Symptoms of E. coli infection can vary from person to person. However, this infection is often characterized by diarrhea , which generally appears 3-4 days after exposure to the bacteria.

In addition to diarrhea, other symptoms of E. Coli infection can include:

  • Severe stomach pain to cramps
  • Nausea and vomiting
  • Bloated
  • Loss of appetite
  • Fever
  • shivers
  • Dizzy
  • Muscle ache

When to see a doctor

Some E. coli infections can be treated at home and go away on their own within a few days. However, people with this infection are advised to see a doctor immediately if they experience the following symptoms:

  • Diarrhea that doesn't get better after 4 days in adults or for 2 days in children
  • Vomiting for more than 12 hours
  • Symptoms of dehydration appear , such as decreased urine output, extreme thirst, or dizziness
  • Excreted stool mixed with pus or blood ( dysentery )

Escherichia coli infection diagnosis

The doctor will ask about the symptoms and physically examine the patient. After that, the doctor will examine the stool sample in the laboratory. Through this examination, the doctor can find out whether the stool contains E. coli or not.

Escherichia coli infection treatment

An E. coli infection usually clears up on its own within a few days. However, in patients who have severe diarrhea, doctors can give antibiotics .

However, antibiotics should not be given to patients suspected of being infected with STEC-type E. coli bacteria. This is because antibiotics can increase the production of Shiga poison , thereby exacerbating the symptoms experienced.

During recovery, it's important to rest and get enough fluids. In addition, eat soupy foods to replace lost body fluids due to vomiting and diarrhea.

Once you feel better, try eating low-fiber foods, such as crackers, bread or eggs. However, you should avoid dairy products and fatty foods, because they can make symptoms worse.

If the symptoms do not improve after taking antibiotics for 3 days, it is advisable to consult your doctor again. This can indicate that the infection is caused by bacteria that are resistant to antibiotics, such as ESBL-producing bacteria . Therefore, further examination needs to be done.

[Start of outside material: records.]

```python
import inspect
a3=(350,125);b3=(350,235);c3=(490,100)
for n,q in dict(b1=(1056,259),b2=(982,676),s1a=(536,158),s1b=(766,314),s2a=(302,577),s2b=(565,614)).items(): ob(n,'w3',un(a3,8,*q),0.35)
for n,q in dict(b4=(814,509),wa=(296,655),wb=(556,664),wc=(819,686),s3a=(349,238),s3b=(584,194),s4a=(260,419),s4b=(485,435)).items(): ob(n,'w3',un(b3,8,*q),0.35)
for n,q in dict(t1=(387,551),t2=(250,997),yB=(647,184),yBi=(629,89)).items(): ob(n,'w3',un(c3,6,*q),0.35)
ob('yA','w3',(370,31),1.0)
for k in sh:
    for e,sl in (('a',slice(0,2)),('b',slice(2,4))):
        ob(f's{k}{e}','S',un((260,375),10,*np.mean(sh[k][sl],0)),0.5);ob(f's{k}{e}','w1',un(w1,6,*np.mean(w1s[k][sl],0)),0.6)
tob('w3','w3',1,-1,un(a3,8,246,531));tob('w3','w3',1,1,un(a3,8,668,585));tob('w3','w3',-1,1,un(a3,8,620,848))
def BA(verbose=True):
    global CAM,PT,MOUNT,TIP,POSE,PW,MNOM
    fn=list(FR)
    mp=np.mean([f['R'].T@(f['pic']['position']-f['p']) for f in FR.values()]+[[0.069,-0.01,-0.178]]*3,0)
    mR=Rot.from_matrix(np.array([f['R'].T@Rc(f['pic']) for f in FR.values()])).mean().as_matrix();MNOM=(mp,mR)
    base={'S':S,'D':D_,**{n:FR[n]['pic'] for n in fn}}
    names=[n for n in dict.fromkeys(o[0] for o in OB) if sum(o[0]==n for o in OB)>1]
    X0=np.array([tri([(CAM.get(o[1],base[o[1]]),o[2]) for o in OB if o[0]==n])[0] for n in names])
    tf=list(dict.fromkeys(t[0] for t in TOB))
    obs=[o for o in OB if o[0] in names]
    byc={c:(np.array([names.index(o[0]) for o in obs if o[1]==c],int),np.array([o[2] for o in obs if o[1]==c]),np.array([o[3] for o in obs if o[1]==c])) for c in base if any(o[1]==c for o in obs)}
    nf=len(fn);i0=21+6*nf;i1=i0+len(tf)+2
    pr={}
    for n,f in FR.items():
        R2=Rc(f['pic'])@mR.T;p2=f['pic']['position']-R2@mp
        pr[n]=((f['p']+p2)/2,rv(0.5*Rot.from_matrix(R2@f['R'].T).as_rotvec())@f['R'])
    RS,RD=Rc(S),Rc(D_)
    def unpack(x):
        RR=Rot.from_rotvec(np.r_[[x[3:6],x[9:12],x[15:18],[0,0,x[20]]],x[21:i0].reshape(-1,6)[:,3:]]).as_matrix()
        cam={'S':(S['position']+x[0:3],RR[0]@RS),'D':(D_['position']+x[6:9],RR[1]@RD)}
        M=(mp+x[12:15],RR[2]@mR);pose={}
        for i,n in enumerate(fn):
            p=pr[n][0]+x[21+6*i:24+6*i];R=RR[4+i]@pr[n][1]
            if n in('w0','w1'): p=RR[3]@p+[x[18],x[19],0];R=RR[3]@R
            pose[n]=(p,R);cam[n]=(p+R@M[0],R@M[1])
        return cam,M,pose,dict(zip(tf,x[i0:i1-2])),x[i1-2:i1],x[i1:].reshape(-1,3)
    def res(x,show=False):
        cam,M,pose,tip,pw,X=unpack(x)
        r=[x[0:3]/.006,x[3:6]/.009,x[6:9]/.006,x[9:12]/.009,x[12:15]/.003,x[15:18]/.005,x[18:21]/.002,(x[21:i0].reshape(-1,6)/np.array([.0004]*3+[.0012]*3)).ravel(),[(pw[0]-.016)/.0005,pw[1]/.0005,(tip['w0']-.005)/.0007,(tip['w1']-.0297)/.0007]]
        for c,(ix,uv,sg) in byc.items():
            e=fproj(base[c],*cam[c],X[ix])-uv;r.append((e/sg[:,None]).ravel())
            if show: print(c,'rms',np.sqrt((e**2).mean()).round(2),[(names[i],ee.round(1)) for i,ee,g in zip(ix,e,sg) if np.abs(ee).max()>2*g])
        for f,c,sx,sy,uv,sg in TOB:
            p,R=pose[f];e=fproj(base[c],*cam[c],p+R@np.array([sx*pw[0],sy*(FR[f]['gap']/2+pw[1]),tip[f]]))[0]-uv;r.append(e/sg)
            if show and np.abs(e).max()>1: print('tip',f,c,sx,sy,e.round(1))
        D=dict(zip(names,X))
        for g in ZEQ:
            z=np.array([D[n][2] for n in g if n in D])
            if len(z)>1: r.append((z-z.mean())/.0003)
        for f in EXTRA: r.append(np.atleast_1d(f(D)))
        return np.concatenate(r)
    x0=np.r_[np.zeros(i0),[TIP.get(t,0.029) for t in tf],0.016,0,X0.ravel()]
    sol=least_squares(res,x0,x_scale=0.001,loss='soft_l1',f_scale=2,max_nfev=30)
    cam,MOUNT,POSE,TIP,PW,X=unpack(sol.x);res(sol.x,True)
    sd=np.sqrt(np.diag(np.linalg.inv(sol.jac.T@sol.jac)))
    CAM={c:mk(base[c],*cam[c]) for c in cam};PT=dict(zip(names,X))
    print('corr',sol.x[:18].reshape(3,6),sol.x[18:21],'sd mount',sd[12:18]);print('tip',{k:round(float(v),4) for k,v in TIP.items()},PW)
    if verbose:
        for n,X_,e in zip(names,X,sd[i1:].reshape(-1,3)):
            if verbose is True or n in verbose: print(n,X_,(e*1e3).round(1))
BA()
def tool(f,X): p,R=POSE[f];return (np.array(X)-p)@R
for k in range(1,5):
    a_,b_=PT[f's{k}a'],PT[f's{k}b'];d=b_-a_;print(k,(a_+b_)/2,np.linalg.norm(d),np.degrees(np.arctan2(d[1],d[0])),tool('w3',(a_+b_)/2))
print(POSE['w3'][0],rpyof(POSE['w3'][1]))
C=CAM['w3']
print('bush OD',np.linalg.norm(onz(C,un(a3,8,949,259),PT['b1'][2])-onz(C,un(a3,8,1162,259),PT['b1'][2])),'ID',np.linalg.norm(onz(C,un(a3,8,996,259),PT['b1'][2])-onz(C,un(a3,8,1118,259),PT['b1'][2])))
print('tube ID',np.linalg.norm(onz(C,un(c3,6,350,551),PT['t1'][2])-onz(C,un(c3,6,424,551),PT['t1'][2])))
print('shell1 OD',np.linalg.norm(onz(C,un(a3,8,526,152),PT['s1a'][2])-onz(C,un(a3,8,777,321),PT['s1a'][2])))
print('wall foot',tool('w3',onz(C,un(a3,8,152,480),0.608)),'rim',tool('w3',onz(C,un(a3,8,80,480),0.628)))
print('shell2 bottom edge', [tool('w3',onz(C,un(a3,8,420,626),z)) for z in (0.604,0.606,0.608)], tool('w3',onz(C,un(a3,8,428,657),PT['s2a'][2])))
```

Complications Due to Escherichia Coli Infection

A small proportion of patients with STEC type E. coli can develop complications such as hemolytic uremic syndrome (HUS). This condition occurs due to toxins from the E.coli bacteria that flow in the blood vessels to the kidneys. As a result, patients can experience acute kidney failure , pancreatitis , seizures, and coma.

These complications are more common in children aged 1-10 years and the elderly than adults.

Prevention of Escherichia coli infection

Adopting a clean lifestyle can prevent infection with the dangerous Escherichia coli bacteria. Here are some ways you can do this:

  • Wash hands after using the bathroom, after changing children's diapers, and before and after preparing food.
  • Wash your hands after touching animals or working in an environment with lots of animals, such as at a zoo or farm.
  • Make sure the items that touch the mouths of babies and toddlers, such as pacifiers and teethers , are clean.
  • If there is no water and soap, use a hand sanitizer that contains at least 60% alcohol to reduce germs on your hands.

In addition to some of the precautions above, you should cook meat thoroughly and wash all cooking utensils used, to prevent exposure to harmful E. coli bacteria from food.